Miho Miyahara

Personal information
- Born: 3 September 1996 (age 29) Sawara-ku, Fukuoka City, Kyushu Island

Sport
- Country: Japan
- Sport: Karate
- Weight class: 50 kg; 55 kg (Olympic Games);
- Event: Kumite

Medal record
Women's karate
Representing Japan
| Event | 1st | 2nd | 3rd |
| World Games | 0 | 1 | 1 |
| World Championships | 2 | 1 | 0 |
| Asian Games | 0 | 0 | 1 |
| Asian Championships | 1 | 2 | 0 |
| Total | 3 | 4 | 2 |
World Games
| Silver medal – second place | 2017 Wrocław | Kumite 50 kg |
| Bronze medal – third place | 2022 Birmingham | Kumite 50 kg |
World Championships
| Gold medal – first place | 2018 Madrid | Kumite 50 kg |
| Gold medal – first place | 2021 Dubai | Kumite 50 kg |
| Silver medal – second place | 2016 Linz | Kumite 50 kg |
Asian Games
| Bronze medal – third place | 2018 Jakarta | Kumite 50 kg |
Asian Championships
| Gold medal – first place | 2018 Amman | Kumite 50 kg |
| Silver medal – second place | 2019 Tashkent | Kumite 50 kg |
| Silver medal – second place | 2022 Tashkent | Kumite 50 kg |

= Miho Miyahara =

Japanese karateka (born 1996)

Miho Miyahara (宮原 美穂, Miyahara Miho, born 3 September 1996) is a Japanese karateka. She is a two-time gold medalist in the women's kumite 50 kg event at the World Karate Championships (2018 and 2021). She also won the gold medal in this event at the 2018 Asian Karate Championships.

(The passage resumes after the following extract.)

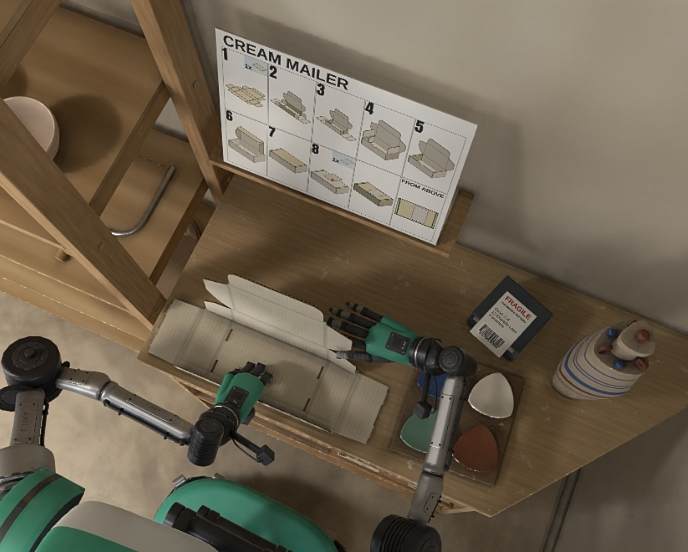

Miyahara represented Japan at the 2020 Summer Olympics in Tokyo, Japan in karate. She competed in the women's 55 kg event.

== Career ==

Miyahara won the silver medal in the women's 50 kg event at the 2016 World Karate Championships held in Linz, Austria. In the final, she lost against Alexandra Recchia of France. In 2017, Miyahara repeated this result with the silver medal in the women's kumite 50 kg event at the World Games in Wrocław, Poland. The gold medal also went to Alexandra Recchia.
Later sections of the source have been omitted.